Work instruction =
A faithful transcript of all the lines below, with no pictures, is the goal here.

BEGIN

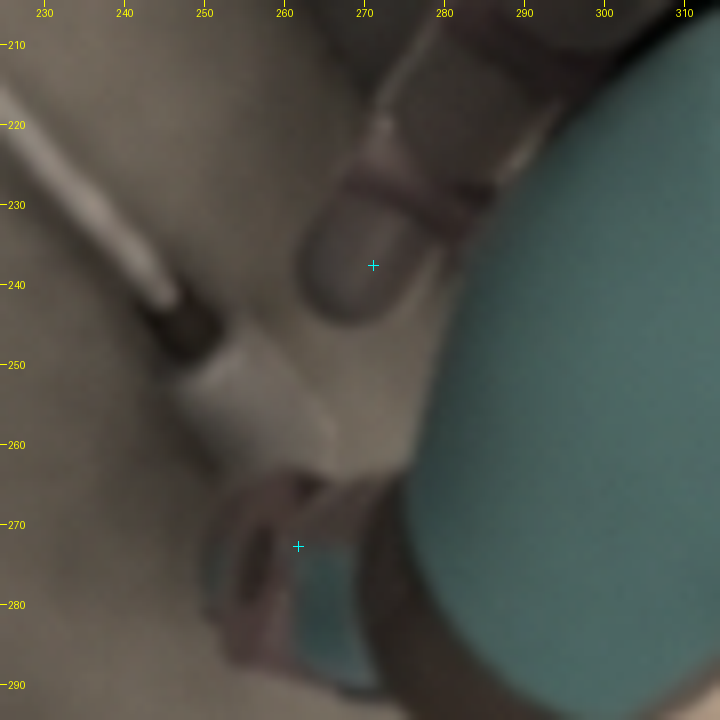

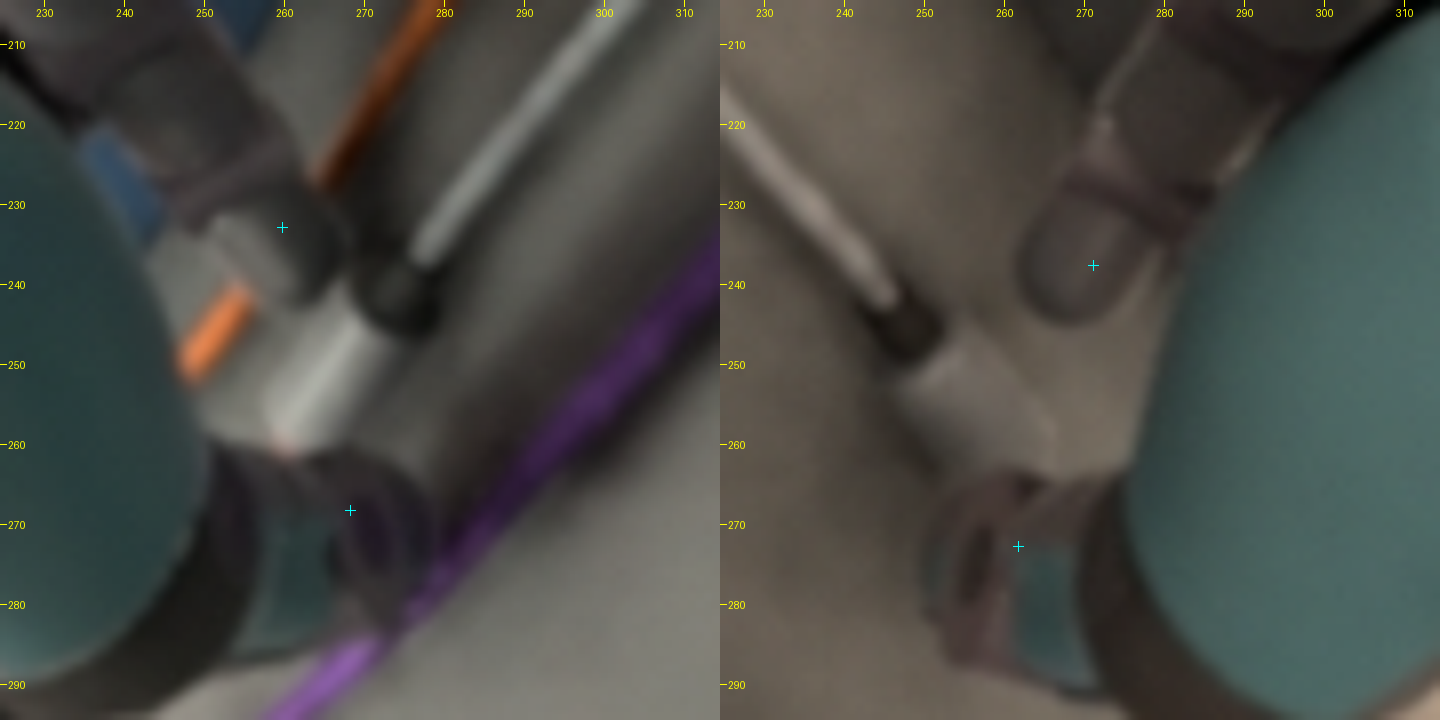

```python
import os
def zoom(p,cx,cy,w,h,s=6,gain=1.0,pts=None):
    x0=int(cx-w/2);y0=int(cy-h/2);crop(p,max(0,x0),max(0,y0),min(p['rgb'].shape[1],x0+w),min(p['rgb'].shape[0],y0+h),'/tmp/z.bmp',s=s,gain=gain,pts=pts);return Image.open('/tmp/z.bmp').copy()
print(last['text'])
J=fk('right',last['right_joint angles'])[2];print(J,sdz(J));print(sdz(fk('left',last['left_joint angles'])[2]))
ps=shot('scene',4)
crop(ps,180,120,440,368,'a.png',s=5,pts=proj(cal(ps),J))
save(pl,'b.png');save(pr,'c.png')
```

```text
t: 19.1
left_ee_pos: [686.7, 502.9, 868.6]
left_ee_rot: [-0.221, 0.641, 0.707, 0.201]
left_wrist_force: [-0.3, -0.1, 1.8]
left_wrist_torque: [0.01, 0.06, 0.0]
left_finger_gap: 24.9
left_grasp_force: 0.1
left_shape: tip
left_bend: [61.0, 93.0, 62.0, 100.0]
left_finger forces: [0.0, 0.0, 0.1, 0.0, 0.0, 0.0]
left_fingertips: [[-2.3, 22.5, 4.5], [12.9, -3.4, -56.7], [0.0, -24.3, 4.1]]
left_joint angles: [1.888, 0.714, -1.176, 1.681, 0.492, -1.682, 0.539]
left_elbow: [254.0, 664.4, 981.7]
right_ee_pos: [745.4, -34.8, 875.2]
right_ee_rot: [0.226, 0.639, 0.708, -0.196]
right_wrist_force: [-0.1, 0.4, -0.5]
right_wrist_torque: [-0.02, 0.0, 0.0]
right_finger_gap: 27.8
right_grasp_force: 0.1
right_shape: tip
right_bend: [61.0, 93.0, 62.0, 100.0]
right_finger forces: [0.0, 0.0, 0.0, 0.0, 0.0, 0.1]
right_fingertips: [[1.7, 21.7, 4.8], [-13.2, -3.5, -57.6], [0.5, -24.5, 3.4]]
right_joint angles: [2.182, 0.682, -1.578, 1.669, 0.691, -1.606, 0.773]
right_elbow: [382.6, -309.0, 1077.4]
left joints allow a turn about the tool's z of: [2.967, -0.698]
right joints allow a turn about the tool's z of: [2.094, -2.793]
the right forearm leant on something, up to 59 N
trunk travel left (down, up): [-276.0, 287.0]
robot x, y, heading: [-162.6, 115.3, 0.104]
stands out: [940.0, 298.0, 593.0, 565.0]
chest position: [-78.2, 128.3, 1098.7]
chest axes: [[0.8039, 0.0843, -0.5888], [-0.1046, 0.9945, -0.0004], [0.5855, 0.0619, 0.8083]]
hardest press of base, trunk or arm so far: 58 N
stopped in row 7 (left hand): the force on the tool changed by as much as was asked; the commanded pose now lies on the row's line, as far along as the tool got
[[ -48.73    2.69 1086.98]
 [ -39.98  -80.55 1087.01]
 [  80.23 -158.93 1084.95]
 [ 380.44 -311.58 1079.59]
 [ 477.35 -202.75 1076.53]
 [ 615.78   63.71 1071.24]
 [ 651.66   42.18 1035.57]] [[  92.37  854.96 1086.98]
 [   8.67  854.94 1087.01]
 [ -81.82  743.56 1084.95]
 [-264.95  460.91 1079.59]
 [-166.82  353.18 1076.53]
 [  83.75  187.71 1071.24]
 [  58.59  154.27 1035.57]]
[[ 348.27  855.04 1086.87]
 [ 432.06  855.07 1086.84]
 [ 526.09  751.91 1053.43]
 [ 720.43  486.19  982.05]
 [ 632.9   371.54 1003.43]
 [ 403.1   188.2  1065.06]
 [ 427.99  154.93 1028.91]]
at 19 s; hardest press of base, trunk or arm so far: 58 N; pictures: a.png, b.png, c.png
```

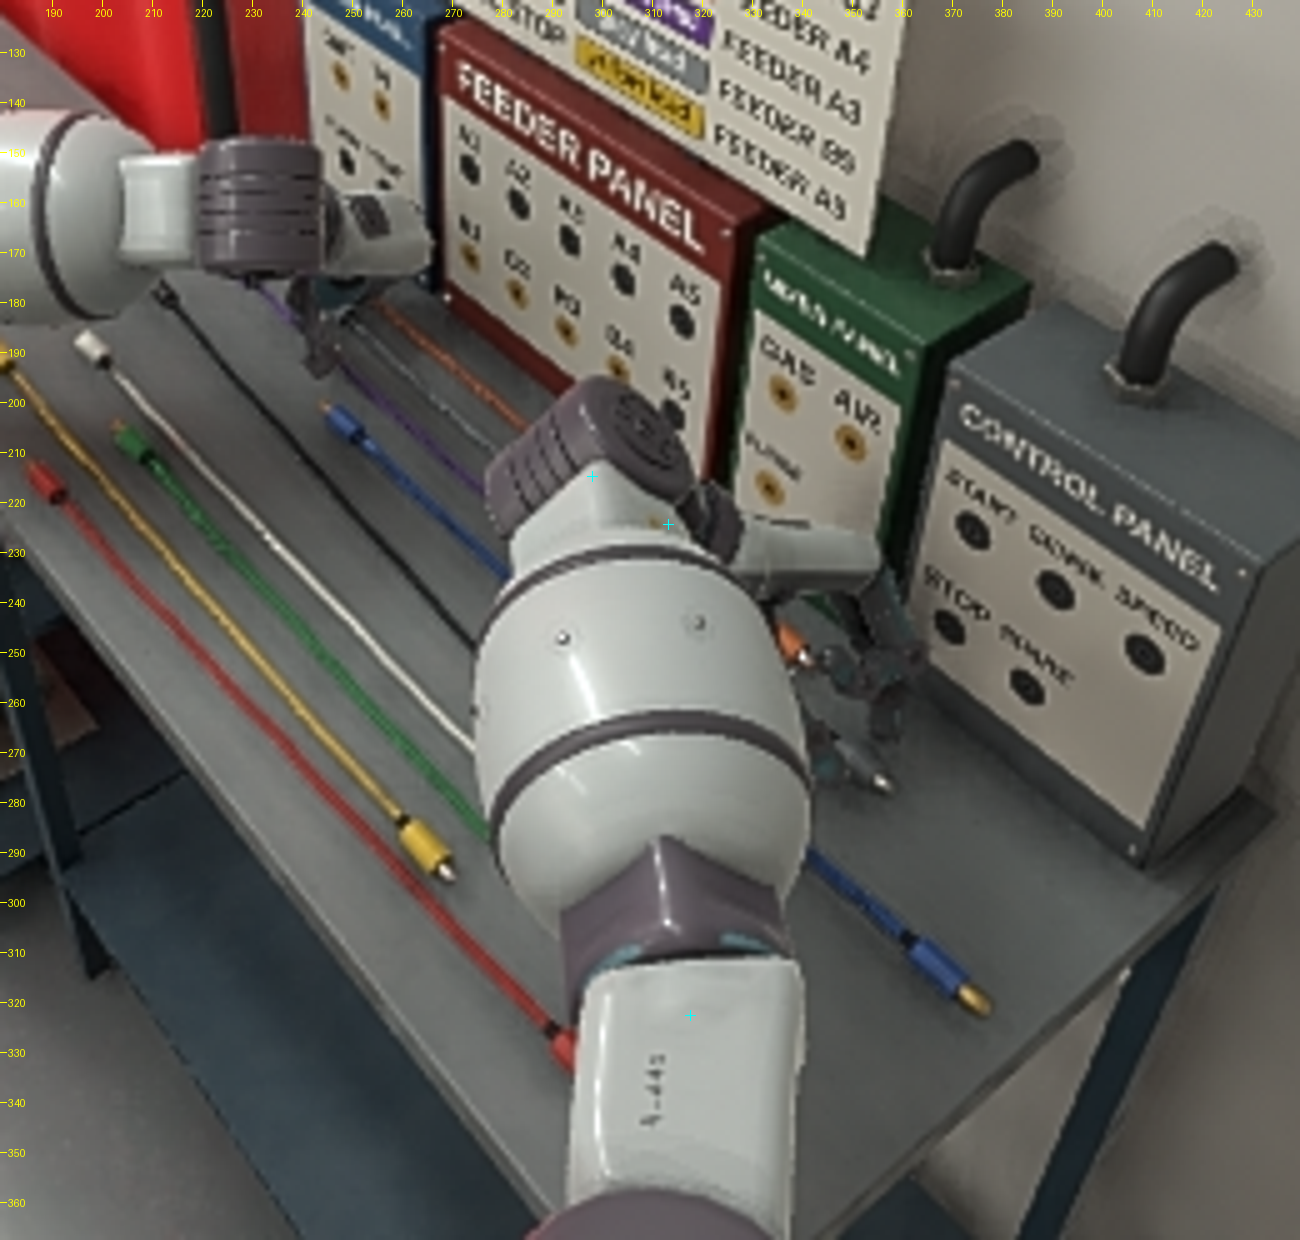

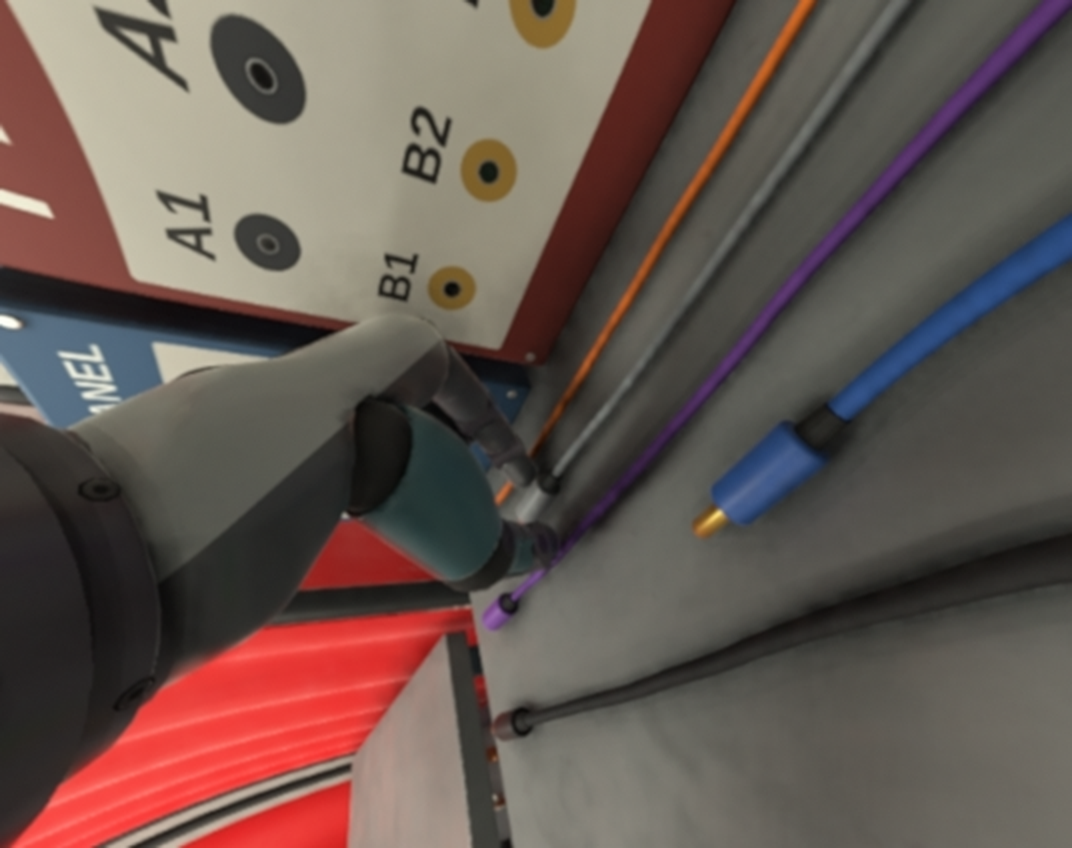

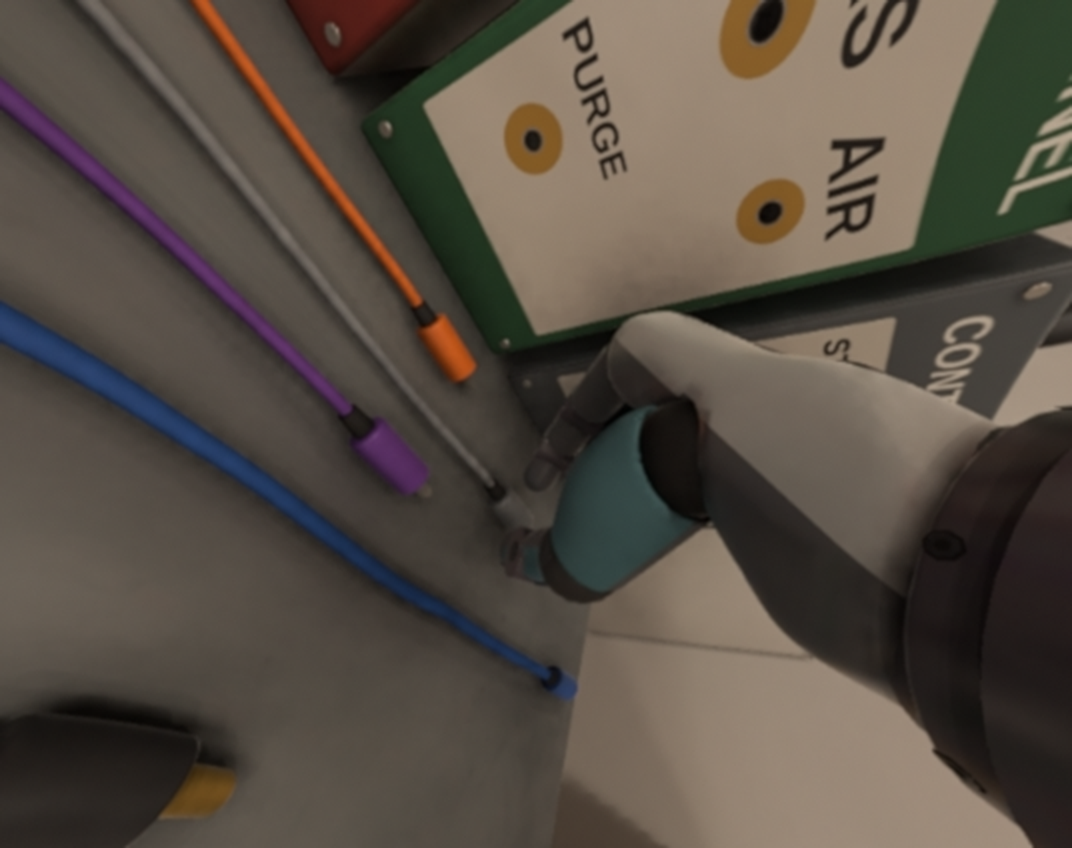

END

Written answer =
```python
import os
def zoom(p,cx,cy,w,h,s=6,gain=1.0,pts=None):
    x0=int(cx-w/2);y0=int(cy-h/2);crop(p,max(0,x0),max(0,y0),min(p['rgb'].shape[1],x0+w),min(p['rgb'].shape[0],y0+h),'/tmp/z.bmp',s=s,gain=gain,pts=pts);return Image.open('/tmp/z.bmp').copy()
print(last['text'])
J=fk('right',last['right_joint angles'])[2];print(J,sdz(J));print(sdz(fk('left',last['left_joint angles'])[2]))
ps=shot('scene',4)
crop(ps,180,120,440,368,'a.png',s=5,pts=proj(cal(ps),J))
save(pl,'b.png');save(pr,'c.png')
```

```text
t: 19.1
left_ee_pos: [686.7, 502.9, 868.6]
left_ee_rot: [-0.221, 0.641, 0.707, 0.201]
left_wrist_force: [-0.3, -0.1, 1.8]
left_wrist_torque: [0.01, 0.06, 0.0]
left_finger_gap: 24.9
left_grasp_force: 0.1
left_shape: tip
left_bend: [61.0, 93.0, 62.0, 100.0]
left_finger forces: [0.0, 0.0, 0.1, 0.0, 0.0, 0.0]
left_fingertips: [[-2.3, 22.5, 4.5], [12.9, -3.4, -56.7], [0.0, -24.3, 4.1]]
left_joint angles: [1.888, 0.714, -1.176, 1.681, 0.492, -1.682, 0.539]
left_elbow: [254.0, 664.4, 981.7]
right_ee_pos: [745.4, -34.8, 875.2]
right_ee_rot: [0.226, 0.639, 0.708, -0.196]
right_wrist_force: [-0.1, 0.4, -0.5]
right_wrist_torque: [-0.02, 0.0, 0.0]
right_finger_gap: 27.8
right_grasp_force: 0.1
right_shape: tip
right_bend: [61.0, 93.0, 62.0, 100.0]
right_finger forces: [0.0, 0.0, 0.0, 0.0, 0.0, 0.1]
right_fingertips: [[1.7, 21.7, 4.8], [-13.2, -3.5, -57.6], [0.5, -24.5, 3.4]]
right_joint angles: [2.182, 0.682, -1.578, 1.669, 0.691, -1.606, 0.773]
right_elbow: [382.6, -309.0, 1077.4]
left joints allow a turn about the tool's z of: [2.967, -0.698]
right joints allow a turn about the tool's z of: [2.094, -2.793]
the right forearm leant on something, up to 59 N
trunk travel left (down, up): [-276.0, 287.0]
robot x, y, heading: [-162.6, 115.3, 0.104]
stands out: [940.0, 298.0, 593.0, 565.0]
chest position: [-78.2, 128.3, 1098.7]
chest axes: [[0.8039, 0.0843, -0.5888], [-0.1046, 0.9945, -0.0004], [0.5855, 0.0619, 0.8083]]
hardest press of base, trunk or arm so far: 58 N
stopped in row 7 (left hand): the force on the tool changed by as much as was asked; the commanded pose now lies on the row's line, as far along as the tool got
[[ -48.73    2.69 1086.98]
 [ -39.98  -80.55 1087.01]
 [  80.23 -158.93 1084.95]
 [ 380.44 -311.58 1079.59]
 [ 477.35 -202.75 1076.53]
 [ 615.78   63.71 1071.24]
 [ 651.66   42.18 1035.57]] [[  92.37  854.96 1086.98]
 [   8.67  854.94 1087.01]
 [ -81.82  743.56 1084.95]
 [-264.95  460.91 1079.59]
 [-166.82  353.18 1076.53]
 [  83.75  187.71 1071.24]
 [  58.59  154.27 1035.57]]
[[ 348.27  855.04 1086.87]
 [ 432.06  855.07 1086.84]
 [ 526.09  751.91 1053.43]
 [ 720.43  486.19  982.05]
 [ 632.9   371.54 1003.43]
 [ 403.1   188.2  1065.06]
 [ 427.99  154.93 1028.91]]
at 19 s; hardest press of base, trunk or arm so far: 58 N; pictures: a.png, b.png, c.png
```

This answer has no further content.